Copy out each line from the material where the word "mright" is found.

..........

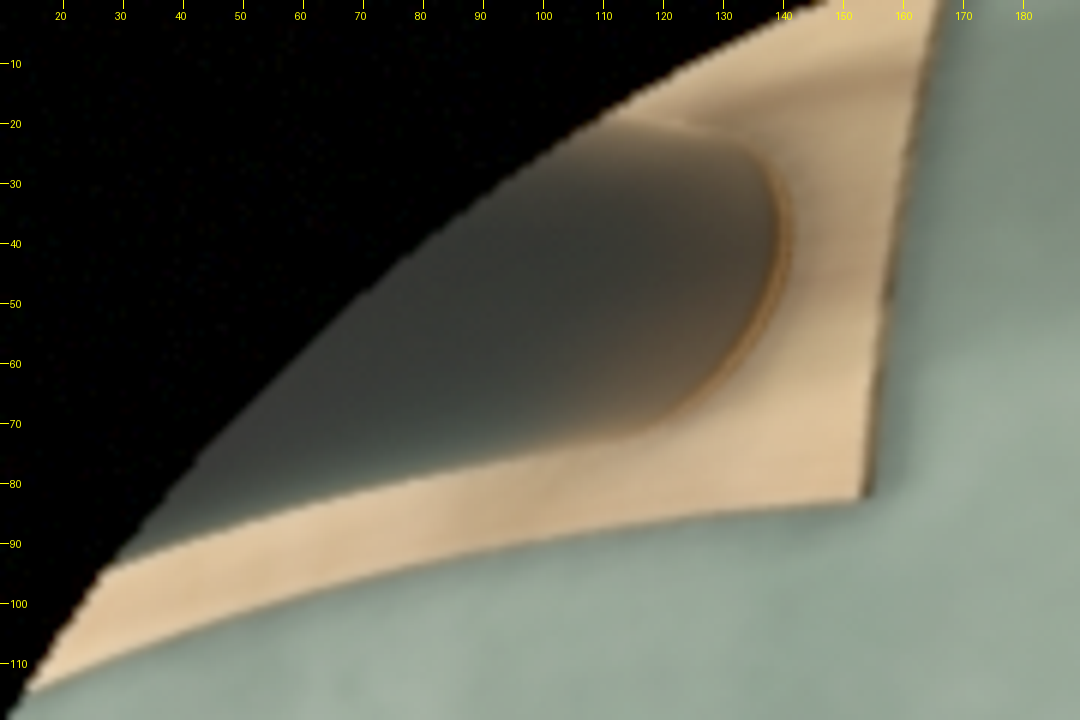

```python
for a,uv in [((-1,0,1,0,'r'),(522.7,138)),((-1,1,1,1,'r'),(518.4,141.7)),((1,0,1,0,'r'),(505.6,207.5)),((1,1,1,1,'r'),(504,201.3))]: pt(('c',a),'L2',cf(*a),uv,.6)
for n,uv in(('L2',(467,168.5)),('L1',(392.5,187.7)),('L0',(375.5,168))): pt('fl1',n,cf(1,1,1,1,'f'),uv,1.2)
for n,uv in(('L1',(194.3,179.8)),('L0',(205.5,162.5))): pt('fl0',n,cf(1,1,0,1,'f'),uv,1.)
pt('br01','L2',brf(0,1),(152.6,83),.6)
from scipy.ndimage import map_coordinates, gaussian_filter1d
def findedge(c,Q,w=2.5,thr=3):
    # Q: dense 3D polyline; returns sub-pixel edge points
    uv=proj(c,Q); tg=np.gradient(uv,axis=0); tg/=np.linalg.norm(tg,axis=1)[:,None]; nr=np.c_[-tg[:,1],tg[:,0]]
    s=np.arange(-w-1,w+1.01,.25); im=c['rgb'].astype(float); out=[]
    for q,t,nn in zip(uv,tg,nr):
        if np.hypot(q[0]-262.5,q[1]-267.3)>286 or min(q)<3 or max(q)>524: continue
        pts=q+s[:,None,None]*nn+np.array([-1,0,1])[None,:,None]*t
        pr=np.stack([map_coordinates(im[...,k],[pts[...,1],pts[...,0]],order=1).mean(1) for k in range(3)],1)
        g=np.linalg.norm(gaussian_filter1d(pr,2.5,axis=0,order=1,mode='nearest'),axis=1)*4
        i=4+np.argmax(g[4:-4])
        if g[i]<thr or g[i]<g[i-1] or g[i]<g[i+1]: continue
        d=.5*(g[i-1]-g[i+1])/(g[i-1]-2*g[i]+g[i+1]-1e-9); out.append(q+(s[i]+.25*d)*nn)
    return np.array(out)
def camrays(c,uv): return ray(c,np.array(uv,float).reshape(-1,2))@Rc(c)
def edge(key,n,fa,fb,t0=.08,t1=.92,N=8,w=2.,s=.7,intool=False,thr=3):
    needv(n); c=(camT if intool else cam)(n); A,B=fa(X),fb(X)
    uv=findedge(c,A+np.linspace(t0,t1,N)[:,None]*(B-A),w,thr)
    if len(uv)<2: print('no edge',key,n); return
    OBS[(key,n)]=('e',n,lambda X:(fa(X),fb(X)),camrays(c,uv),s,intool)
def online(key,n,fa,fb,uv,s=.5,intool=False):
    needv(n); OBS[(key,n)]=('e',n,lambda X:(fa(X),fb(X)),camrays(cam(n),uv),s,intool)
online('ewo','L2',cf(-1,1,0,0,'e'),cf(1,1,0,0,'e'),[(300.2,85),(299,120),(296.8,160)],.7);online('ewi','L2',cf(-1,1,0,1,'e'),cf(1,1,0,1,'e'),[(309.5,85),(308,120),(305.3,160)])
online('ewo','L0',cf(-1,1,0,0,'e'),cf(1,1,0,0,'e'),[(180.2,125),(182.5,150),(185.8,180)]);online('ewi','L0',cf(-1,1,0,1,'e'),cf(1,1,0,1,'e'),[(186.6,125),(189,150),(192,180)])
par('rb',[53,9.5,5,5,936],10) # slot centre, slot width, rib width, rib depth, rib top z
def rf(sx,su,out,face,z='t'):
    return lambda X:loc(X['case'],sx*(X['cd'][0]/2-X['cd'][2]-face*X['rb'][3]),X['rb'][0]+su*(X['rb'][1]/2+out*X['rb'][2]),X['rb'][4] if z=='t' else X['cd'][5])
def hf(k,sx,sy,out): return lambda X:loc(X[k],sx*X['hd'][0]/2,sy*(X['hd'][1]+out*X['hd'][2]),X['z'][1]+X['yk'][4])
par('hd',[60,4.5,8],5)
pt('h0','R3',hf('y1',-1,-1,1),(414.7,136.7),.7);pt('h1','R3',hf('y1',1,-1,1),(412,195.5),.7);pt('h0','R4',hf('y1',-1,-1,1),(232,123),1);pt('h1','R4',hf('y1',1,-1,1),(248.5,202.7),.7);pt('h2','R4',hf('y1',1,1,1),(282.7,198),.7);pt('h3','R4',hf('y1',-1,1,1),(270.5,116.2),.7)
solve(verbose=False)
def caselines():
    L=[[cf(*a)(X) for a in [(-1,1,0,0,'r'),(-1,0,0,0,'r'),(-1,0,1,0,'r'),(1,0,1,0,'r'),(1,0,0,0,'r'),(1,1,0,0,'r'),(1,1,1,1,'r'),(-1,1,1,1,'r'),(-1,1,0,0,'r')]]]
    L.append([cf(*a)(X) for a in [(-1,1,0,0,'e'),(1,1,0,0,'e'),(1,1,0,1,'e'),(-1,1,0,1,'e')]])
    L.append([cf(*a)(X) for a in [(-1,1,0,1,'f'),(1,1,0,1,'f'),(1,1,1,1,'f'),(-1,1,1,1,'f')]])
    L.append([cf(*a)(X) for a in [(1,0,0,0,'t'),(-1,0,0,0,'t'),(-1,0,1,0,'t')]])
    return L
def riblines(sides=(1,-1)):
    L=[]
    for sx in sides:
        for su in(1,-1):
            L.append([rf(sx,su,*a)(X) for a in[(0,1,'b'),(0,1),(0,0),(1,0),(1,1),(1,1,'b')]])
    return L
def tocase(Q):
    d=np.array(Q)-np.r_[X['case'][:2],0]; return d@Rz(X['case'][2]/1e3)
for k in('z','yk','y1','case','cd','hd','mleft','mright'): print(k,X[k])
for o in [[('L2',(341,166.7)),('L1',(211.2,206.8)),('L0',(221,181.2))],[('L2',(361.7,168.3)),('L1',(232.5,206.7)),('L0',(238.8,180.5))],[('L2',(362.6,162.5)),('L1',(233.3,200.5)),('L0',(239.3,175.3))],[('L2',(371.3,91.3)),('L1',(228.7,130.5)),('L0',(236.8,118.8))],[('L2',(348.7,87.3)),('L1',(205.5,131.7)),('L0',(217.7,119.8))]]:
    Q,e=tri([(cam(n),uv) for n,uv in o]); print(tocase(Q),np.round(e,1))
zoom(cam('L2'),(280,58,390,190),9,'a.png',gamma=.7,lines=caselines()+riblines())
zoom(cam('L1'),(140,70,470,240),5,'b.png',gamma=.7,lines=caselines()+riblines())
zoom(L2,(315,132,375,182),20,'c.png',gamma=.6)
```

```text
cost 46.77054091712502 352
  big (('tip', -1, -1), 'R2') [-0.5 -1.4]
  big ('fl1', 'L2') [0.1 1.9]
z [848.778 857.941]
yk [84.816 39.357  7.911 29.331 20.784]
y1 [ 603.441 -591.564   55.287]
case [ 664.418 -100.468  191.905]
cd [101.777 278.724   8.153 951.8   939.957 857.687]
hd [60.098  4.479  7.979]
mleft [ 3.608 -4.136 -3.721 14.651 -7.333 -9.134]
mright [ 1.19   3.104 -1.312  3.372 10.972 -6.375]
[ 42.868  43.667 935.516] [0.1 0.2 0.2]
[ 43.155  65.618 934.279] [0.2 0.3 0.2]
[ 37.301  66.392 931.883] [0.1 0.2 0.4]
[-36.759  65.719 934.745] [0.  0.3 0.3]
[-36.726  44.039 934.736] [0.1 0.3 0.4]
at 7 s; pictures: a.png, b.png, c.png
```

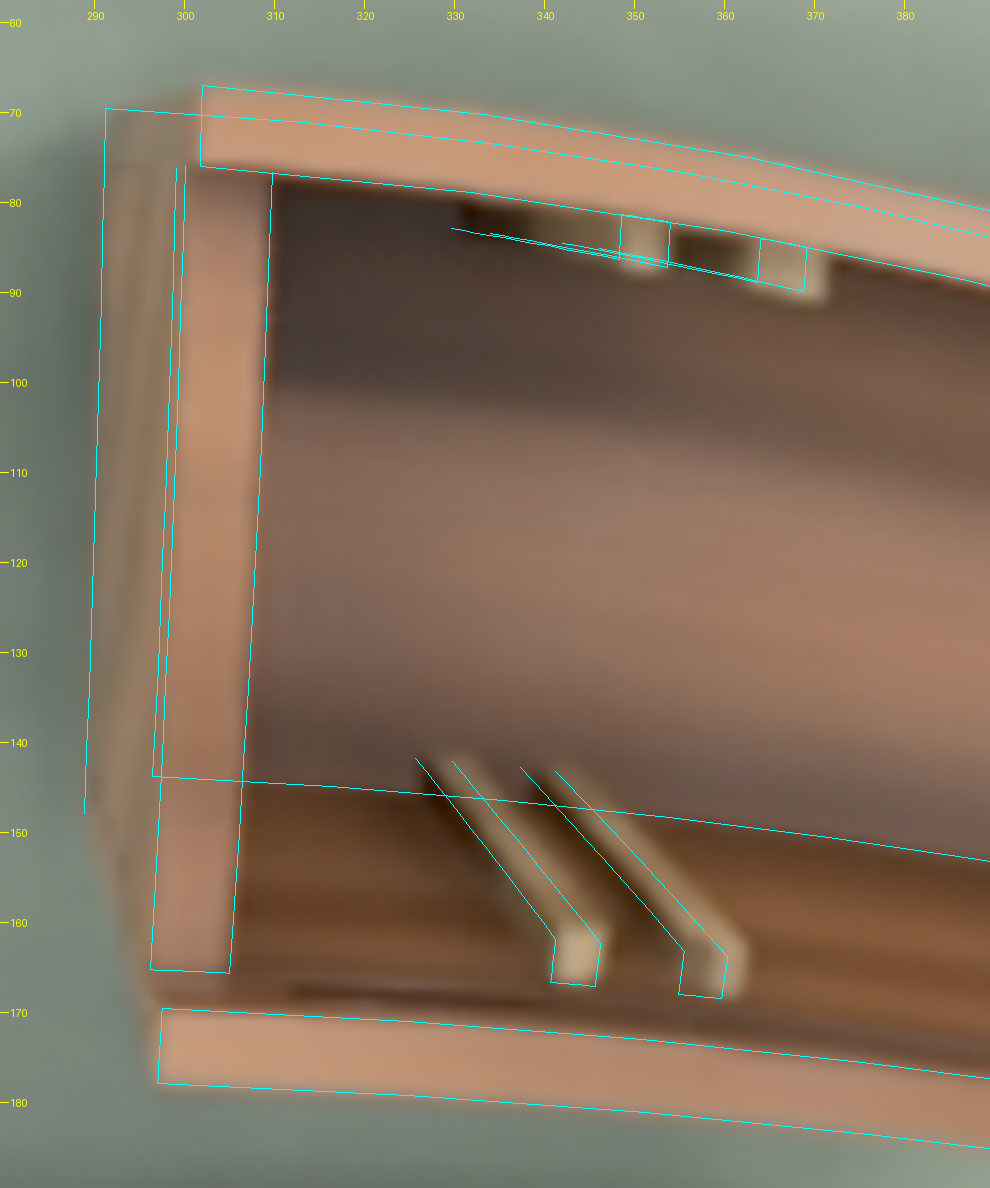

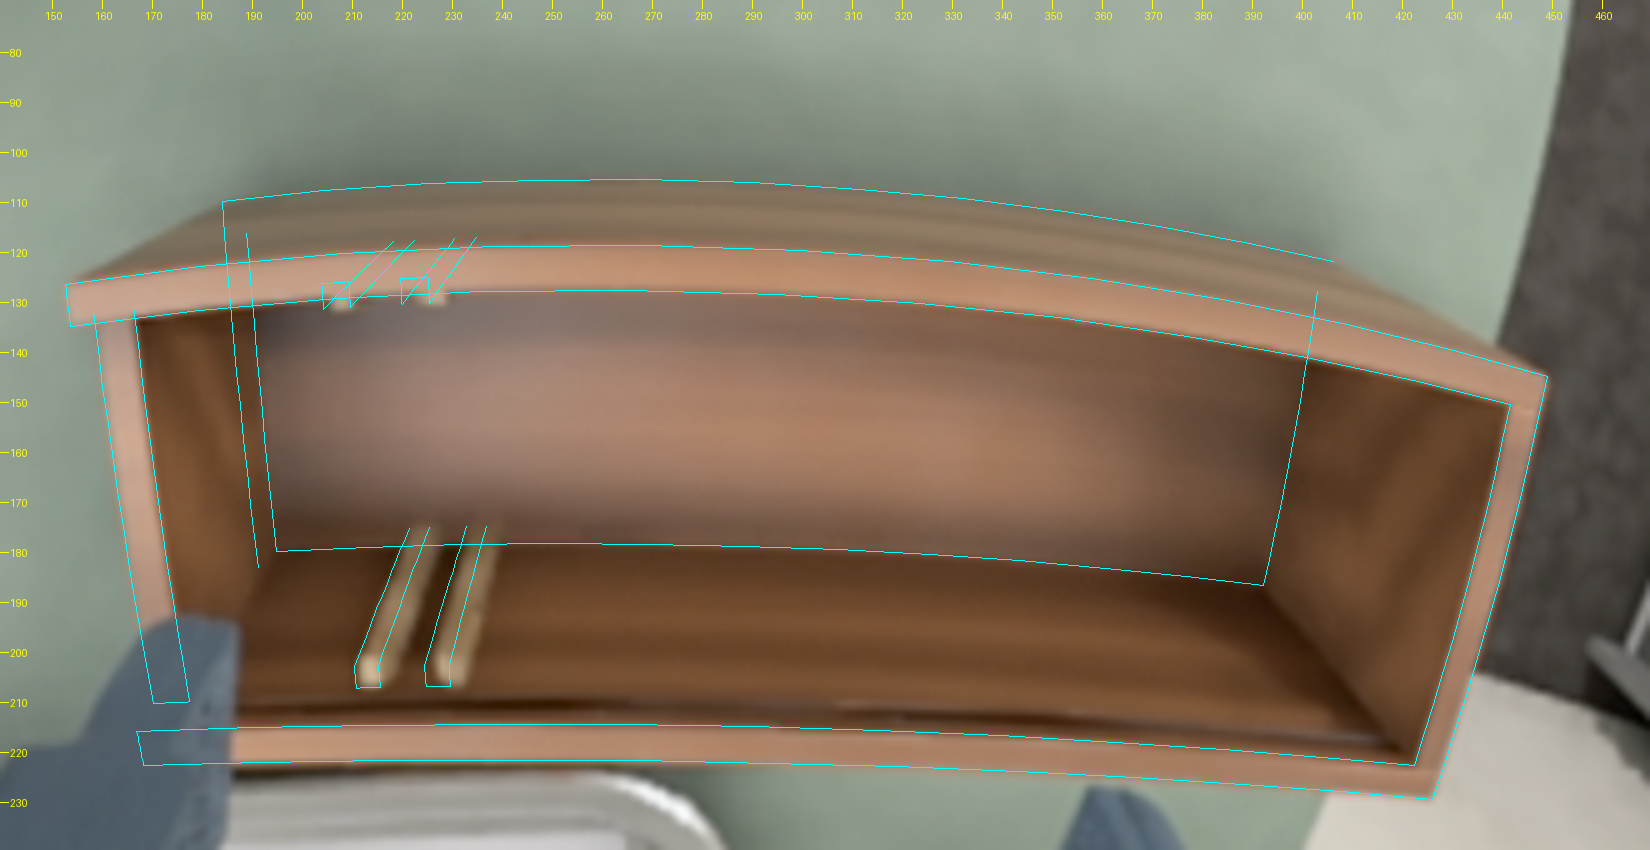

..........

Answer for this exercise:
for k in('z','yk','y1','case','cd','hd','mleft','mright'): print(k,X[k])
mright [ 1.19   3.104 -1.312  3.372 10.972 -6.375]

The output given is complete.